The newest round of strike talks completed its fourth day yesterday, and finally there was some news. The studios proposed what they termed a "New Economic Partnership" with the Writers Guild of America, with a new media package supposedly inceasing current compensation packages by 10 percent. The WGA is taking time to analyze the proposal, and talks now are scheduled to resume on Tuesday, December 4.
This seems to be progress, and definitely is movement. Even that postponement of talks, though, all but guarantees that the strike, which began on November 5, will carry into its second month.
And while prime time shows, awaiting reaction from the WGA faction, are in a wait-and-see mode - soon to be a wait-and-don't-see mode - the late-night picture is a little different. Moves are being made, on and off the air, that say a lot about the programs and the talents at the center of them.
David Letterman, whose Worldwide Pants company controls both his Late Show and Craig Ferguson's Late Late Show, announced early on that the staffs of both CBS shows would continue to be paid, out of his pocket, during the strike. That's a really classy act, coming from a really classy guy.
Now comes word that Conan O'Brien, who spent time as a writer on The Simpsons and Saturday Night Live before inheriting Letterman's old Late Night NBC series, has made a similar pledge to his staff. NBC is scheduled to lay off the staffs at both Late Night and The Tonight Show today - but O'Brien recently has promised to keep his people's paychecks coming, even though NBC owns the show.
Another class act. Another classy guy.
Leno hasn't reacted the same way, which means after tonight, the Tonight staffers could not only be laid off, but no longer playing the going-through-the-motions booking wars that still are going on, almost perversely, behind the scenes.

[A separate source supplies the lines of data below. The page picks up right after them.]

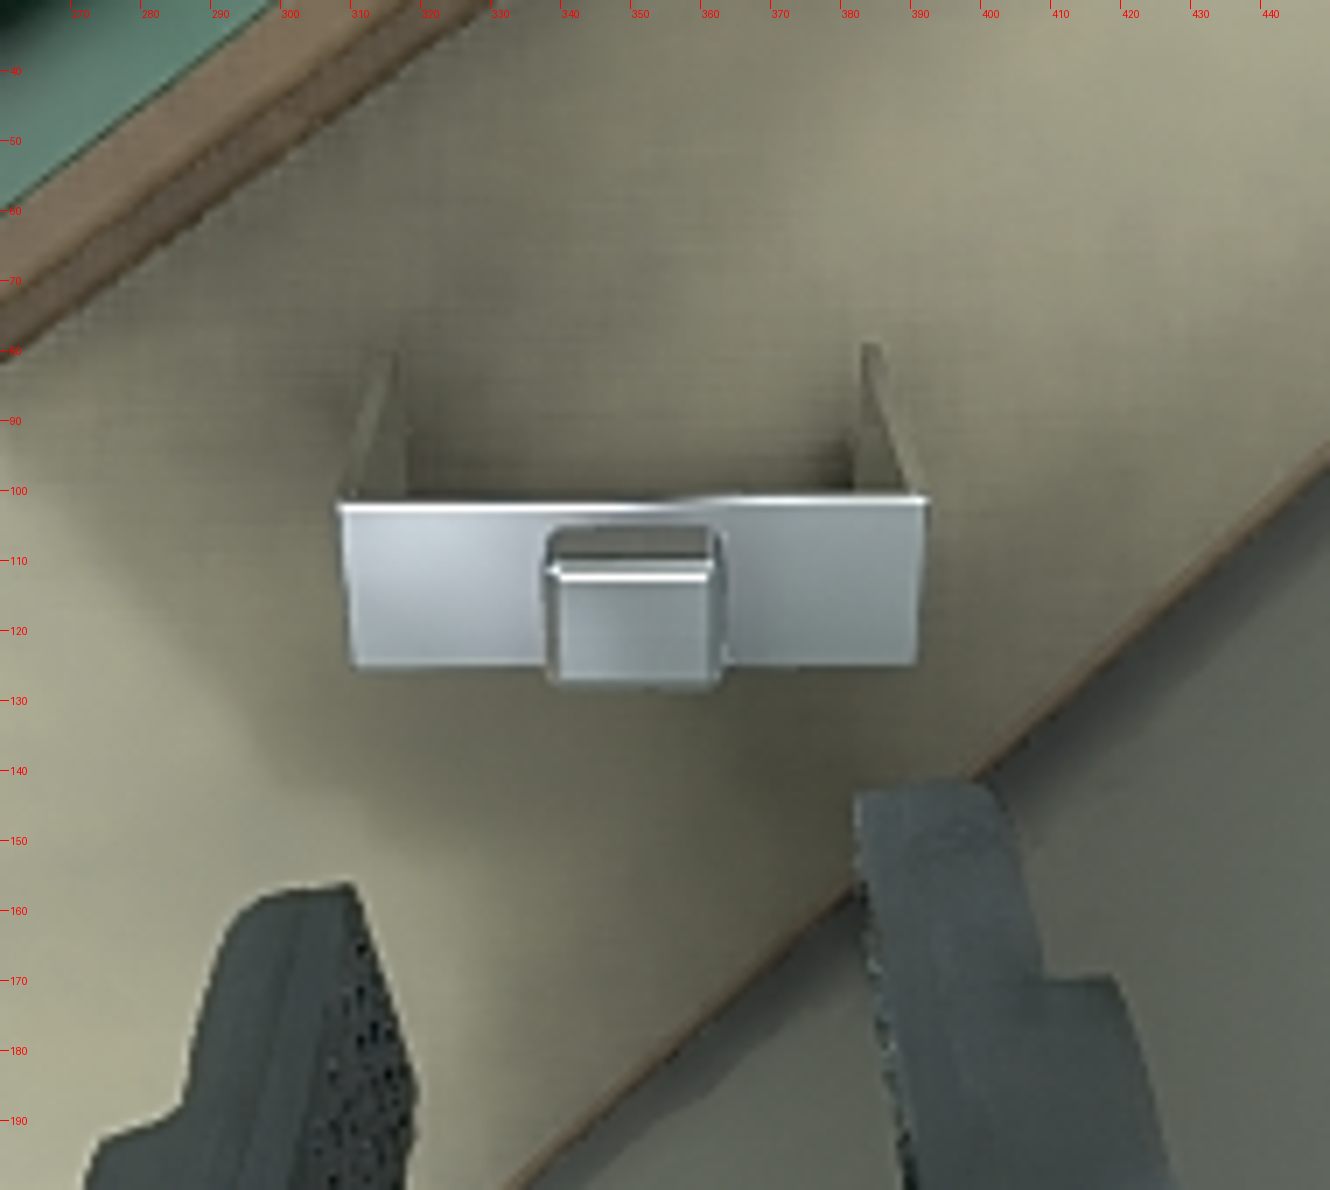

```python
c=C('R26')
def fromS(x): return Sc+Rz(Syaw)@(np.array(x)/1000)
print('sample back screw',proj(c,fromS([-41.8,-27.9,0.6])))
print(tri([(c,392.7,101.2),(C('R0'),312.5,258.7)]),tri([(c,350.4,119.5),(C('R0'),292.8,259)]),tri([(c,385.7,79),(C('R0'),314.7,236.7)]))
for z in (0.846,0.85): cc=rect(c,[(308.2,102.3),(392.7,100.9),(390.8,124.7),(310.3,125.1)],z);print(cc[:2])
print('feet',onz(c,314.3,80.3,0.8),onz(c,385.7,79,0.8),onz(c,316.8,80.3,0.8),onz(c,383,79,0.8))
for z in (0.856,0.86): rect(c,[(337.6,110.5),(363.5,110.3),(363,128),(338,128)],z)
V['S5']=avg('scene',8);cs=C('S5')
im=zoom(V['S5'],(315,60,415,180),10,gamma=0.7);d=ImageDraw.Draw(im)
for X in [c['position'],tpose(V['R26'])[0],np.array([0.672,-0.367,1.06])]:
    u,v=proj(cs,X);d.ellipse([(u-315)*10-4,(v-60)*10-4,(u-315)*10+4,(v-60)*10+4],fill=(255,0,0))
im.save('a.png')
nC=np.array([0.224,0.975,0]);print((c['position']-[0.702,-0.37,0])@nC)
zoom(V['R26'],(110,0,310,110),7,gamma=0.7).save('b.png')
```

It's a case of TV talks shows at their most existential: If guests are booked on Ferguson or O'Brien, but the show isn't produced because of the strike, did they ever appear at all? The answer is no. But the booking game continues, for now, with two glaring exceptions, both of them from NBC.
All this week, NBC has scheduled a "theme week" of Tonight Show reruns, presenting shows in which Leno first interviewed now-superstar celebrities. Wednesday, for example, was a seven-year-old show in which Matt Damon showed up to publicize The Talented Mr. Ripley. But the rest of the show, aging poorly and keyed to such now-dull topics as the 2000 Super Bowl, hardly made a strong case for The Talented Mr. Leno.
The biggest late-night move, though, is NBC's announcement that Last Call with Carson Daly, the late-late show starting at 1:35 a.m. ET, will defy the strike and begin televising first-run installments beginning Monday. (Daly is not a member of the Writers Guild of America.)
This is news for two reasons. One, it means that Carson Daly's show is still on the air, which some may find shocking. Two, it means the first TV host to break the solidarity in the late-night arena is a guy named Carson.
Somehow, that just doesn't seem right.
Nor does Daly's reported email to friends, family and acquaintances, asking them to submit freebie jokes for possible use in next week's monologues, since he won't have writers. But, in the spirit of harmony and helpfulness, here's one anyway.
Q: "How does a strike-busting TV host get around town?"
A: "Easy. He raises his arm and catches a scab."